On a content creation website, we publish articles. I am primarily a backend developer and need help with creating the most optimal checkout process.

What does the current flow look like today?

  1. A user enters a title and clicks on a CTA "get started"
  2. User is asked to enter an "email address" and a "first name". This creates a user (with temp password) in the database where we can assign the article request to a registered user.
  3. Upon successful registration the user is sent to our backend for authentication and to create the article request.
  4. After article request is created and submitted, the user is redirected to a dashboard where a payment popup comes up.
  5. A notice comes up redirecting them to add their address, change their password, etc (this is needed to ensure all required information is in the system prior to processing the actual payment)
  6. When address is entered, the user is redirected back to complete the payment

Just writing this out screams "unusable and overly complex".


  1. What would be a better and more usable flow?
  2. How do you create an account for someone without requesting all that information up front?
  3. How would one ask for all necessary information in order to complete the payment (assuming this is a new user)?
  • 1
    Whats the issue with having a user with a safe temporary password? At least it isnt "letmein",also looked into google authentication/Facebook authentication? Think to yourself. Do i really care about what the choose as a username? Would our site benefit from any form of registration? Commented Aug 19, 2015 at 6:23
  • Additionally paypal lets you have alot of information about your buyer using their api. So the real question is , is that sign in necessary? What does the user benefit from that? Commented Aug 19, 2015 at 6:34
  • Could you draw some quick sketches or set up a quick demo of how this actually looks. I'm having some trouble visualising this from step 3 onwards. Commented Aug 19, 2015 at 8:34
  • Think about what is really necessary to get the business up and running successfully. It's a service that in the end sends content to a user by email and the user is supposed to pay for it. All you should need for this is an email address and payment information. Commented Aug 25, 2015 at 20:09
  • Consider using a standard shopping cart + checkout process. You know, the one you see everywhere online. That way users aren't learning a new process. Many of these allow anonymous checkouts, which a lot of users prefer. Commented Oct 30, 2015 at 20:49

2 Answers 2


Here is what I'd do. Of course, this may require some code changes, or database mods, but that depends on your backend:

  1. Create the title, their email address and details of the request (one form)
  2. Pay
  3. YOU create a username (their email address)
  4. YOU create a temp password (as you already do)
  5. Send them an email thanking them for their order and ask them to change their password


I'm not sure what info your payment processor wants, but services such as Stripe require very little info. Unless you need their address for something else, don't ask for it.

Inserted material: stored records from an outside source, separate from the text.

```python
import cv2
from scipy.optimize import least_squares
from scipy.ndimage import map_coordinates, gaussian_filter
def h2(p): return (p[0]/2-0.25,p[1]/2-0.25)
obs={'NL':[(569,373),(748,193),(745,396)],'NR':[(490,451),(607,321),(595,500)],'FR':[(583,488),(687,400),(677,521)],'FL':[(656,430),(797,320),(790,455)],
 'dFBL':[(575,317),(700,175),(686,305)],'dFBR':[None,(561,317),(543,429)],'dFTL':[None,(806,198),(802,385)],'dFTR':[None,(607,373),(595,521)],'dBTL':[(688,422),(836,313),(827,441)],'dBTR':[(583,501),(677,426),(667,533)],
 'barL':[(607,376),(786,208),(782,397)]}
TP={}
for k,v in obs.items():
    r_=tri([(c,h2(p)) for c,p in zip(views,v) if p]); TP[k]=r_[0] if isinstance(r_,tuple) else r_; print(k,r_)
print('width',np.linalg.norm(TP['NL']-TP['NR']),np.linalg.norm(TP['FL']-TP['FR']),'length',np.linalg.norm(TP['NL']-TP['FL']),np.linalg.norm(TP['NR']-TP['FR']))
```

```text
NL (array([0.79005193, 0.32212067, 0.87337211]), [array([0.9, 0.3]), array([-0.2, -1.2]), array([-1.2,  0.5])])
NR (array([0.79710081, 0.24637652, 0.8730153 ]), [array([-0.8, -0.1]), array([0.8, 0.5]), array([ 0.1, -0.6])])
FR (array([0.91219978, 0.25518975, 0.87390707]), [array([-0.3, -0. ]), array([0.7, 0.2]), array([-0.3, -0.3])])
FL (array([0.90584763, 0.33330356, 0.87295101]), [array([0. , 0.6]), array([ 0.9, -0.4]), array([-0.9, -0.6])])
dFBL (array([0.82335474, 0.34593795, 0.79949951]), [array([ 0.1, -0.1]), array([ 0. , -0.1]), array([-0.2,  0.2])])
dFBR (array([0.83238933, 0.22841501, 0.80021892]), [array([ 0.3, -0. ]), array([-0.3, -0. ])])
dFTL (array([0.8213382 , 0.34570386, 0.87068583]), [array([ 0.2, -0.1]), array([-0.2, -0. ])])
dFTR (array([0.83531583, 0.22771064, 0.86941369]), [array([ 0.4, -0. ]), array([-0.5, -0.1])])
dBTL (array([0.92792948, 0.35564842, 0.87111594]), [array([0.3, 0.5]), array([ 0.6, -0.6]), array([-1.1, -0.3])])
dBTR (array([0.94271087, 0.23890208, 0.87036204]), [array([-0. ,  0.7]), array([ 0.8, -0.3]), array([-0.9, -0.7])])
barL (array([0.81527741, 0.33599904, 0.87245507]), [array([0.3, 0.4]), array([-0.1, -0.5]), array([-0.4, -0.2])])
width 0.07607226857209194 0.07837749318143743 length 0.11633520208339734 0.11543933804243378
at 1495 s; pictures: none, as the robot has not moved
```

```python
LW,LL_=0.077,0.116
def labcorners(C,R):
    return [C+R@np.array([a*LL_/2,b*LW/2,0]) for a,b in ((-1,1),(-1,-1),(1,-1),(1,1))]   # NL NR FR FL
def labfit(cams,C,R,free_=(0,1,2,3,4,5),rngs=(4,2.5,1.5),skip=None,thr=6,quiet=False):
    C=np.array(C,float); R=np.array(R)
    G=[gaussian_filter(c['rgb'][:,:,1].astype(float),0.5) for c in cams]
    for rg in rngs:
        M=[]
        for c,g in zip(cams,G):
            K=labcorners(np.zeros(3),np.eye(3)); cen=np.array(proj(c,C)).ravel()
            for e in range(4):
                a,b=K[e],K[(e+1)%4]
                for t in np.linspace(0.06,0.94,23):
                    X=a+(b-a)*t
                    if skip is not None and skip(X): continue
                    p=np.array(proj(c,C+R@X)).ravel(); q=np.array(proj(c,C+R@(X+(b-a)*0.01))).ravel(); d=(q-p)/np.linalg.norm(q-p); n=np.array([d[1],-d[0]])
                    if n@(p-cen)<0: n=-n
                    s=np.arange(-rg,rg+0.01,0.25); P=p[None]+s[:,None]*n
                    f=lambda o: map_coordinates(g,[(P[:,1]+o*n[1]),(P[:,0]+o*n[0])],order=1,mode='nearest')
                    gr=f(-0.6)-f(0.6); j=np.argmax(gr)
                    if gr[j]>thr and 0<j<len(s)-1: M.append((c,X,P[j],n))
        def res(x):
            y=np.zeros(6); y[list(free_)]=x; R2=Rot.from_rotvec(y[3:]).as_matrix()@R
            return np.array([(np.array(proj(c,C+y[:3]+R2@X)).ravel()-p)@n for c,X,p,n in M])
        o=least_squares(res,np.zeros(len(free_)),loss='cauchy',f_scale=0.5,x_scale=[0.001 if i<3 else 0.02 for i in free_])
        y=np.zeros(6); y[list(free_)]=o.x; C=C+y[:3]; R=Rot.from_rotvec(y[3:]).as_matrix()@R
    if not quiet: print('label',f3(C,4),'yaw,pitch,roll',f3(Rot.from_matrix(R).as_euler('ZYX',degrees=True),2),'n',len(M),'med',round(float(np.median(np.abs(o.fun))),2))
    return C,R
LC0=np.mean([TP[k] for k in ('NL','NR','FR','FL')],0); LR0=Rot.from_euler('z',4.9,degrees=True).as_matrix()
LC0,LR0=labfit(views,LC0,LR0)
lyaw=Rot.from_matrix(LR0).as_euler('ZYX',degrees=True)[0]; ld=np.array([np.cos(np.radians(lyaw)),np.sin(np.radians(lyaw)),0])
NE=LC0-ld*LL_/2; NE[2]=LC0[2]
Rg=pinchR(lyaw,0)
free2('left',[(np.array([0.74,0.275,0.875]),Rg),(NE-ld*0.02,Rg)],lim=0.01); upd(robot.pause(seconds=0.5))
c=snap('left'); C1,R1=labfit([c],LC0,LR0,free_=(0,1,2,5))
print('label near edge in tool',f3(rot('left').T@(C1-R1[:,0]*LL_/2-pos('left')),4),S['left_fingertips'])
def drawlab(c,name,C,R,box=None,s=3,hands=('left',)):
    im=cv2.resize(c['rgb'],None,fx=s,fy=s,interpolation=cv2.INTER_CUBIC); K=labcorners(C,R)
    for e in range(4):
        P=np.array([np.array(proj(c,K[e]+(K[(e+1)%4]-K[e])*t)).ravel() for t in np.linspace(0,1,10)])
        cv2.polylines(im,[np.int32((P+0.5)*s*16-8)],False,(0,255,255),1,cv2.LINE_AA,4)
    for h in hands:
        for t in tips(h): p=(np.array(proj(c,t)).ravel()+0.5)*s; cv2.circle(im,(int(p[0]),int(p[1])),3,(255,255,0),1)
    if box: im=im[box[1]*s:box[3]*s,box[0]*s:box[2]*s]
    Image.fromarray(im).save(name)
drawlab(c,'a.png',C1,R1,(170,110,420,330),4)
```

I would recommend using a style known as progressive disclosure. At the outset just ask users what you need to know to allow them to log in: probably an email address and a password. Then, as they attempt to complete different tasks, you ask them for the information that they need to have entered in order to complete that task. You can also provide incentives for them to add information outside of the processes they want to complete by adding things like a profile completion level graphic or some sort of points reward as stack exchange does.